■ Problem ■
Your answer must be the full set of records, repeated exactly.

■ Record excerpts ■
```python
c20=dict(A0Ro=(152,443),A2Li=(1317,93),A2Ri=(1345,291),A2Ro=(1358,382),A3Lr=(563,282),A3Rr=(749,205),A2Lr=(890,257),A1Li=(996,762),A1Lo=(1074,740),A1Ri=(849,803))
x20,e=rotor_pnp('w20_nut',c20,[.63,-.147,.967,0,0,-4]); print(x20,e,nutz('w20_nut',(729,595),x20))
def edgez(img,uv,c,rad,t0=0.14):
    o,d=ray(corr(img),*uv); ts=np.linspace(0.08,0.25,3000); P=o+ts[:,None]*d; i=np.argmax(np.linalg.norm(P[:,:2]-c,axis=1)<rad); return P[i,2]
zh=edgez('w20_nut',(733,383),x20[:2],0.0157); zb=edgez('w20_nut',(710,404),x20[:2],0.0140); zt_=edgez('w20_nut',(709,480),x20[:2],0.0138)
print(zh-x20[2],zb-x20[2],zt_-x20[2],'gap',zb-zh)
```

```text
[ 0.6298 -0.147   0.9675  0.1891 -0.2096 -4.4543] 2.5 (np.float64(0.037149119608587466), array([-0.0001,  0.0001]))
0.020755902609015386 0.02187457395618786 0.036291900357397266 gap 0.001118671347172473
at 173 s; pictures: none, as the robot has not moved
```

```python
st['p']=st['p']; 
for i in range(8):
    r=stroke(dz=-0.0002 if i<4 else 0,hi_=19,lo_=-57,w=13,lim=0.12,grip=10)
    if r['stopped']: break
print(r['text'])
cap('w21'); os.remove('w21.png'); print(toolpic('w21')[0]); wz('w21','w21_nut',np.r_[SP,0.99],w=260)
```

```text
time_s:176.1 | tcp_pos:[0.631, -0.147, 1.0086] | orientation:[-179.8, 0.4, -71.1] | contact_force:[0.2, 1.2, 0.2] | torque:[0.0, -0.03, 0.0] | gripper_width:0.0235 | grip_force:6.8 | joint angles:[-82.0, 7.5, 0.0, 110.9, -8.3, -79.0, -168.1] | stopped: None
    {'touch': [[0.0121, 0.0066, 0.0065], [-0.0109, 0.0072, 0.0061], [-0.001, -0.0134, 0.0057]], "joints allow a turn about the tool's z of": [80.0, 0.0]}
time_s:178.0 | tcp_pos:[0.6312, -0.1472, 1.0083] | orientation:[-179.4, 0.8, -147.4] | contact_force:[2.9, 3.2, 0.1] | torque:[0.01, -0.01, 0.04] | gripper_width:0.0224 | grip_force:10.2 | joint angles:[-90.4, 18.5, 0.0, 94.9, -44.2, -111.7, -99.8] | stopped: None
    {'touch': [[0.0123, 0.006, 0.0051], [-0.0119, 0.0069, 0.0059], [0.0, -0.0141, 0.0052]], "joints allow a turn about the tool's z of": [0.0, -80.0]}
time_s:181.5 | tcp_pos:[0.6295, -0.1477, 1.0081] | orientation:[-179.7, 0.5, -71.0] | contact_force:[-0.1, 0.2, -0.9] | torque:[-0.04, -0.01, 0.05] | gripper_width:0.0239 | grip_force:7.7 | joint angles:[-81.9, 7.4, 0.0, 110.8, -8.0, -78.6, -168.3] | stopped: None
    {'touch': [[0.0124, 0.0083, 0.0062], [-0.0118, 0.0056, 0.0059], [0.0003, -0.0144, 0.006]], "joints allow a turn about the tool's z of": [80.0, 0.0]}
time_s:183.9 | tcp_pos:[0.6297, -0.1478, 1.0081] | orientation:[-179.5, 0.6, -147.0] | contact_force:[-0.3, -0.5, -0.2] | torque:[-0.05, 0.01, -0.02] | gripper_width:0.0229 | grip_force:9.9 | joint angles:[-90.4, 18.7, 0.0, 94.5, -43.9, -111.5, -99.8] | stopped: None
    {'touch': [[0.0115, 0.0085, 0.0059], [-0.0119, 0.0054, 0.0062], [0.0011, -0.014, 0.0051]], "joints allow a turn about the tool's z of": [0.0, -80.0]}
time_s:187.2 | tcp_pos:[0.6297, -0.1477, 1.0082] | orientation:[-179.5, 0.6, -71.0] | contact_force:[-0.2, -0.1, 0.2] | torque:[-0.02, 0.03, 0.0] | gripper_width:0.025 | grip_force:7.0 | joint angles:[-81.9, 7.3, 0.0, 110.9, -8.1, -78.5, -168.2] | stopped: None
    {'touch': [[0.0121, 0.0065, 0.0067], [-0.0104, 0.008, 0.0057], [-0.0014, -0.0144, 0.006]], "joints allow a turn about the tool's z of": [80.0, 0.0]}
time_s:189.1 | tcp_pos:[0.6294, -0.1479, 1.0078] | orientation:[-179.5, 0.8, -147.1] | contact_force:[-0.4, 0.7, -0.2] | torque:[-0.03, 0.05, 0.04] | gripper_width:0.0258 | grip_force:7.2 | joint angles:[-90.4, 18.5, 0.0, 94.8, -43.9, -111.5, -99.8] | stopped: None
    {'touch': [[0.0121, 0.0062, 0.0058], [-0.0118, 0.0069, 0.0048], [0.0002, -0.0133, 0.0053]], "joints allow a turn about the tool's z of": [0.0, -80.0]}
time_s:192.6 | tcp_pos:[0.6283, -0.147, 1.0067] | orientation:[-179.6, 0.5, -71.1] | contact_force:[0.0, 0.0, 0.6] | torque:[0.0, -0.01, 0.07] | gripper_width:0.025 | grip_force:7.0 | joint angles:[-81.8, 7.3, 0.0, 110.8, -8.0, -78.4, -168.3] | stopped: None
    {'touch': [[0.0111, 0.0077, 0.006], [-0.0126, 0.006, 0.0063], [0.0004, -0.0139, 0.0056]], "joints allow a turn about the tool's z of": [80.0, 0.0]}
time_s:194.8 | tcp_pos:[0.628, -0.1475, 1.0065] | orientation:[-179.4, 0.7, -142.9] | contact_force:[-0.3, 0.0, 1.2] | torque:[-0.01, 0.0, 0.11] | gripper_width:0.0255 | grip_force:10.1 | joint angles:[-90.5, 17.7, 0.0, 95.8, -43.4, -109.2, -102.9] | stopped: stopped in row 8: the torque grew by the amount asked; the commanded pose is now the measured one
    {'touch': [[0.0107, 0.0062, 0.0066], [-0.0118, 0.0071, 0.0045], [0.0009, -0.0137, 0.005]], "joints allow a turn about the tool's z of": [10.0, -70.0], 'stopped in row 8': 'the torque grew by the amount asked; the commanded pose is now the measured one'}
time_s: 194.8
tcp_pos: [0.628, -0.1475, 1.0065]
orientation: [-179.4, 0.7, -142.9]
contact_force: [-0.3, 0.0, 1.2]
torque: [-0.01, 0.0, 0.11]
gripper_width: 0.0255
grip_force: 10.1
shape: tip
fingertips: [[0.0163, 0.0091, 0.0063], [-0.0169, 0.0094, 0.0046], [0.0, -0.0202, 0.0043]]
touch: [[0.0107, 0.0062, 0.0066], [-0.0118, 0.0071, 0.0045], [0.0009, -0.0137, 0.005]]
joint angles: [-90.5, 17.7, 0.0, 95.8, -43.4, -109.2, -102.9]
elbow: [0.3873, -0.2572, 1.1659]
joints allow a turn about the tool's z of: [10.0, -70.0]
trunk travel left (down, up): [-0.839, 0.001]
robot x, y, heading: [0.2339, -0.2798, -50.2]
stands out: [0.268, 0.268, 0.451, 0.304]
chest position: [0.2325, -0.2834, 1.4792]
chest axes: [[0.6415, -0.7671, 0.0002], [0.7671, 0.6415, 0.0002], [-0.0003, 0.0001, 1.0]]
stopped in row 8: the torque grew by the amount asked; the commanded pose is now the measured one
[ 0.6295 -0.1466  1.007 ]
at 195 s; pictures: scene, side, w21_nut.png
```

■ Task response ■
```python
c20=dict(A0Ro=(152,443),A2Li=(1317,93),A2Ri=(1345,291),A2Ro=(1358,382),A3Lr=(563,282),A3Rr=(749,205),A2Lr=(890,257),A1Li=(996,762),A1Lo=(1074,740),A1Ri=(849,803))
x20,e=rotor_pnp('w20_nut',c20,[.63,-.147,.967,0,0,-4]); print(x20,e,nutz('w20_nut',(729,595),x20))
def edgez(img,uv,c,rad,t0=0.14):
    o,d=ray(corr(img),*uv); ts=np.linspace(0.08,0.25,3000); P=o+ts[:,None]*d; i=np.argmax(np.linalg.norm(P[:,:2]-c,axis=1)<rad); return P[i,2]
zh=edgez('w20_nut',(733,383),x20[:2],0.0157); zb=edgez('w20_nut',(710,404),x20[:2],0.0140); zt_=edgez('w20_nut',(709,480),x20[:2],0.0138)
print(zh-x20[2],zb-x20[2],zt_-x20[2],'gap',zb-zh)
```

```text
[ 0.6298 -0.147   0.9675  0.1891 -0.2096 -4.4543] 2.5 (np.float64(0.037149119608587466), array([-0.0001,  0.0001]))
0.020755902609015386 0.02187457395618786 0.036291900357397266 gap 0.001118671347172473
at 173 s; pictures: none, as the robot has not moved
```

```python
st['p']=st['p']; 
for i in range(8):
    r=stroke(dz=-0.0002 if i<4 else 0,hi_=19,lo_=-57,w=13,lim=0.12,grip=10)
    if r['stopped']: break
print(r['text'])
cap('w21'); os.remove('w21.png'); print(toolpic('w21')[0]); wz('w21','w21_nut',np.r_[SP,0.99],w=260)
```

```text
time_s:176.1 | tcp_pos:[0.631, -0.147, 1.0086] | orientation:[-179.8, 0.4, -71.1] | contact_force:[0.2, 1.2, 0.2] | torque:[0.0, -0.03, 0.0] | gripper_width:0.0235 | grip_force:6.8 | joint angles:[-82.0, 7.5, 0.0, 110.9, -8.3, -79.0, -168.1] | stopped: None
    {'touch': [[0.0121, 0.0066, 0.0065], [-0.0109, 0.0072, 0.0061], [-0.001, -0.0134, 0.0057]], "joints allow a turn about the tool's z of": [80.0, 0.0]}
time_s:178.0 | tcp_pos:[0.6312, -0.1472, 1.0083] | orientation:[-179.4, 0.8, -147.4] | contact_force:[2.9, 3.2, 0.1] | torque:[0.01, -0.01, 0.04] | gripper_width:0.0224 | grip_force:10.2 | joint angles:[-90.4, 18.5, 0.0, 94.9, -44.2, -111.7, -99.8] | stopped: None
    {'touch': [[0.0123, 0.006, 0.0051], [-0.0119, 0.0069, 0.0059], [0.0, -0.0141, 0.0052]], "joints allow a turn about the tool's z of": [0.0, -80.0]}
time_s:181.5 | tcp_pos:[0.6295, -0.1477, 1.0081] | orientation:[-179.7, 0.5, -71.0] | contact_force:[-0.1, 0.2, -0.9] | torque:[-0.04, -0.01, 0.05] | gripper_width:0.0239 | grip_force:7.7 | joint angles:[-81.9, 7.4, 0.0, 110.8, -8.0, -78.6, -168.3] | stopped: None
    {'touch': [[0.0124, 0.0083, 0.0062], [-0.0118, 0.0056, 0.0059], [0.0003, -0.0144, 0.006]], "joints allow a turn about the tool's z of": [80.0, 0.0]}
time_s:183.9 | tcp_pos:[0.6297, -0.1478, 1.0081] | orientation:[-179.5, 0.6, -147.0] | contact_force:[-0.3, -0.5, -0.2] | torque:[-0.05, 0.01, -0.02] | gripper_width:0.0229 | grip_force:9.9 | joint angles:[-90.4, 18.7, 0.0, 94.5, -43.9, -111.5, -99.8] | stopped: None
    {'touch': [[0.0115, 0.0085, 0.0059], [-0.0119, 0.0054, 0.0062], [0.0011, -0.014, 0.0051]], "joints allow a turn about the tool's z of": [0.0, -80.0]}
time_s:187.2 | tcp_pos:[0.6297, -0.1477, 1.0082] | orientation:[-179.5, 0.6, -71.0] | contact_force:[-0.2, -0.1, 0.2] | torque:[-0.02, 0.03, 0.0] | gripper_width:0.025 | grip_force:7.0 | joint angles:[-81.9, 7.3, 0.0, 110.9, -8.1, -78.5, -168.2] | stopped: None
    {'touch': [[0.0121, 0.0065, 0.0067], [-0.0104, 0.008, 0.0057], [-0.0014, -0.0144, 0.006]], "joints allow a turn about the tool's z of": [80.0, 0.0]}
time_s:189.1 | tcp_pos:[0.6294, -0.1479, 1.0078] | orientation:[-179.5, 0.8, -147.1] | contact_force:[-0.4, 0.7, -0.2] | torque:[-0.03, 0.05, 0.04] | gripper_width:0.0258 | grip_force:7.2 | joint angles:[-90.4, 18.5, 0.0, 94.8, -43.9, -111.5, -99.8] | stopped: None
    {'touch': [[0.0121, 0.0062, 0.0058], [-0.0118, 0.0069, 0.0048], [0.0002, -0.0133, 0.0053]], "joints allow a turn about the tool's z of": [0.0, -80.0]}
time_s:192.6 | tcp_pos:[0.6283, -0.147, 1.0067] | orientation:[-179.6, 0.5, -71.1] | contact_force:[0.0, 0.0, 0.6] | torque:[0.0, -0.01, 0.07] | gripper_width:0.025 | grip_force:7.0 | joint angles:[-81.8, 7.3, 0.0, 110.8, -8.0, -78.4, -168.3] | stopped: None
    {'touch': [[0.0111, 0.0077, 0.006], [-0.0126, 0.006, 0.0063], [0.0004, -0.0139, 0.0056]], "joints allow a turn about the tool's z of": [80.0, 0.0]}
time_s:194.8 | tcp_pos:[0.628, -0.1475, 1.0065] | orientation:[-179.4, 0.7, -142.9] | contact_force:[-0.3, 0.0, 1.2] | torque:[-0.01, 0.0, 0.11] | gripper_width:0.0255 | grip_force:10.1 | joint angles:[-90.5, 17.7, 0.0, 95.8, -43.4, -109.2, -102.9] | stopped: stopped in row 8: the torque grew by the amount asked; the commanded pose is now the measured one
    {'touch': [[0.0107, 0.0062, 0.0066], [-0.0118, 0.0071, 0.0045], [0.0009, -0.0137, 0.005]], "joints allow a turn about the tool's z of": [10.0, -70.0], 'stopped in row 8': 'the torque grew by the amount asked; the commanded pose is now the measured one'}
time_s: 194.8
tcp_pos: [0.628, -0.1475, 1.0065]
orientation: [-179.4, 0.7, -142.9]
contact_force: [-0.3, 0.0, 1.2]
torque: [-0.01, 0.0, 0.11]
gripper_width: 0.0255
grip_force: 10.1
shape: tip
fingertips: [[0.0163, 0.0091, 0.0063], [-0.0169, 0.0094, 0.0046], [0.0, -0.0202, 0.0043]]
touch: [[0.0107, 0.0062, 0.0066], [-0.0118, 0.0071, 0.0045], [0.0009, -0.0137, 0.005]]
joint angles: [-90.5, 17.7, 0.0, 95.8, -43.4, -109.2, -102.9]
elbow: [0.3873, -0.2572, 1.1659]
joints allow a turn about the tool's z of: [10.0, -70.0]
trunk travel left (down, up): [-0.839, 0.001]
robot x, y, heading: [0.2339, -0.2798, -50.2]
stands out: [0.268, 0.268, 0.451, 0.304]
chest position: [0.2325, -0.2834, 1.4792]
chest axes: [[0.6415, -0.7671, 0.0002], [0.7671, 0.6415, 0.0002], [-0.0003, 0.0001, 1.0]]
stopped in row 8: the torque grew by the amount asked; the commanded pose is now the measured one
[ 0.6295 -0.1466  1.007 ]
at 195 s; pictures: scene, side, w21_nut.png
```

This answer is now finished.